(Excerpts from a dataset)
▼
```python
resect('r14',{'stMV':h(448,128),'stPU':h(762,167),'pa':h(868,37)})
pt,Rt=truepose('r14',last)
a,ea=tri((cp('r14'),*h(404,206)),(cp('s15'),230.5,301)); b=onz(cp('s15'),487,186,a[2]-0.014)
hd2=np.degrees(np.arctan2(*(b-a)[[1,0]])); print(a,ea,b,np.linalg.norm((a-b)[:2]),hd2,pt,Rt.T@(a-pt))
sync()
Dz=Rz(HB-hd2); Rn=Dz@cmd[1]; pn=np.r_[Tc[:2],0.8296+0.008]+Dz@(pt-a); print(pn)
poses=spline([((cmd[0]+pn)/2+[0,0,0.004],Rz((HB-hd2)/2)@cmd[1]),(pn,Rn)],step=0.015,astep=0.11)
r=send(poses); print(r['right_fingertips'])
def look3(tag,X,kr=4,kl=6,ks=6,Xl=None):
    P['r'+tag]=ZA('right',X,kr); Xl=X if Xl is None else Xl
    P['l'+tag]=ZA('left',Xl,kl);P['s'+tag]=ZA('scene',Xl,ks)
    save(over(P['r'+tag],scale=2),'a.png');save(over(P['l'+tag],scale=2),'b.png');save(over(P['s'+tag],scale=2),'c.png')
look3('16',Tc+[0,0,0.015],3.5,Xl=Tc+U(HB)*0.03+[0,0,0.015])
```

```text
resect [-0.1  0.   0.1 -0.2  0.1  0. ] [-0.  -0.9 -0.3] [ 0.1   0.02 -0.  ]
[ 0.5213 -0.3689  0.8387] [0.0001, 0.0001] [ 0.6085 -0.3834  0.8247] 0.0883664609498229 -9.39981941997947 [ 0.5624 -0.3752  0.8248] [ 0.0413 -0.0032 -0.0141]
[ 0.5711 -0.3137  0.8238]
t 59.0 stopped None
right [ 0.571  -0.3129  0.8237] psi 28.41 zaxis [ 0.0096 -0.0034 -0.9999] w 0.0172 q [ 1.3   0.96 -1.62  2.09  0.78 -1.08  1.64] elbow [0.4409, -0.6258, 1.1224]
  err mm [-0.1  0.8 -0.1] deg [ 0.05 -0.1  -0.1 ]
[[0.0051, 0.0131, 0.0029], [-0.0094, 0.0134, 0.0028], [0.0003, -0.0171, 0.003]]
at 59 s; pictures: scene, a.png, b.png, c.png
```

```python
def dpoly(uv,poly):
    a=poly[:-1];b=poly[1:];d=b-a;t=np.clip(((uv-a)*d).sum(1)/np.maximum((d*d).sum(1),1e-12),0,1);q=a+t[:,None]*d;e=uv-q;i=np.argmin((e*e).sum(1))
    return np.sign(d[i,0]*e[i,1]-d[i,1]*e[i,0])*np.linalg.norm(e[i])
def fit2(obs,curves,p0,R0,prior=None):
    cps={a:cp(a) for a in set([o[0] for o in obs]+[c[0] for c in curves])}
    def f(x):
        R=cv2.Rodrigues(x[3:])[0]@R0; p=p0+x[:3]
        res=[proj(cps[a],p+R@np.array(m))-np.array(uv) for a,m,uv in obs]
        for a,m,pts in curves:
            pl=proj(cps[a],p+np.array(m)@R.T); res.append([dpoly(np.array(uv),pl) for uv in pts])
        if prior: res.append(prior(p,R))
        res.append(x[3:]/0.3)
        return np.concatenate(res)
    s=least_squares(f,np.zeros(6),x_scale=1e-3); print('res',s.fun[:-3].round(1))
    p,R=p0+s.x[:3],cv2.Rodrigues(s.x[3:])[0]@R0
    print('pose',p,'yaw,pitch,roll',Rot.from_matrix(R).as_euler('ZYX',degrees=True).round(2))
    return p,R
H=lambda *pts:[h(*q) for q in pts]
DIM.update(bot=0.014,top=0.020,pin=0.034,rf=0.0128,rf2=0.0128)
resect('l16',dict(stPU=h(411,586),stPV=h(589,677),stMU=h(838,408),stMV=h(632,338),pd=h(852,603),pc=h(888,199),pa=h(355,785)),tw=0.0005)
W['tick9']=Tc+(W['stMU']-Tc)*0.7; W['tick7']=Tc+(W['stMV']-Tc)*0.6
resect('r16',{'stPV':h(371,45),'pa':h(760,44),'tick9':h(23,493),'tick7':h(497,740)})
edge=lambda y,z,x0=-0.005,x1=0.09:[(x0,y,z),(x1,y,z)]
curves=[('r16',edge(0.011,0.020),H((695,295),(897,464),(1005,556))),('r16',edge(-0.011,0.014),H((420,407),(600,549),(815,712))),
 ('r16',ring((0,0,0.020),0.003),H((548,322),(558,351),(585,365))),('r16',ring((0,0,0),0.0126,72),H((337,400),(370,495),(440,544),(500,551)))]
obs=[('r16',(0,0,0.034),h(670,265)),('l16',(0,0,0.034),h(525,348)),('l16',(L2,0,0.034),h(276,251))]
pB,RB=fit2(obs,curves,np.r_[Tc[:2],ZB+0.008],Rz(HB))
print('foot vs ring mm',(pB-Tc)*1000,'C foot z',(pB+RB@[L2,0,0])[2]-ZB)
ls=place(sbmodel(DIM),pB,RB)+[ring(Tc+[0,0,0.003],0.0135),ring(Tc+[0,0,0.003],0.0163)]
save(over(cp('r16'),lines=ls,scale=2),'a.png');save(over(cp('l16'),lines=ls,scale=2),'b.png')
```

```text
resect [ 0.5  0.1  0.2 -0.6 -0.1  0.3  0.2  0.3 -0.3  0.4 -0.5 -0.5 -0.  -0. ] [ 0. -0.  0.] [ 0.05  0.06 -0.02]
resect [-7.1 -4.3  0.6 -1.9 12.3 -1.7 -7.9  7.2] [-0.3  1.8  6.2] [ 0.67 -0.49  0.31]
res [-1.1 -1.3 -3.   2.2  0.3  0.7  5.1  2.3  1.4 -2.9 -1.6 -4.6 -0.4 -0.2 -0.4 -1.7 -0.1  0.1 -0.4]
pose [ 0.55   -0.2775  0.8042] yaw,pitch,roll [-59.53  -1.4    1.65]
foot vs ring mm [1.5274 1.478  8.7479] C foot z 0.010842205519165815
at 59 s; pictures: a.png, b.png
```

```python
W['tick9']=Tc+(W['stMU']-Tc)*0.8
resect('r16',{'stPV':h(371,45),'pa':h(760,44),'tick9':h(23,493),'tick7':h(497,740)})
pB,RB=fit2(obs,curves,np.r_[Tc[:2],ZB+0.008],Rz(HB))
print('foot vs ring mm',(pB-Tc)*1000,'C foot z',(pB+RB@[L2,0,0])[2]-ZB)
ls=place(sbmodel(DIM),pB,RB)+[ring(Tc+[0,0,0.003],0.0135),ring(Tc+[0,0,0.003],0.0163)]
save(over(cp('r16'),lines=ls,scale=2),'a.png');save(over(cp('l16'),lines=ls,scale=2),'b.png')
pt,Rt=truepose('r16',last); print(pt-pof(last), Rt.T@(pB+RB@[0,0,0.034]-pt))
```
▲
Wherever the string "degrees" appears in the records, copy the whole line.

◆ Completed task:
hd2=np.degrees(np.arctan2(*(b-a)[[1,0]])); print(a,ea,b,np.linalg.norm((a-b)[:2]),hd2,pt,Rt.T@(a-pt))
    print('pose',p,'yaw,pitch,roll',Rot.from_matrix(R).as_euler('ZYX',degrees=True).round(2))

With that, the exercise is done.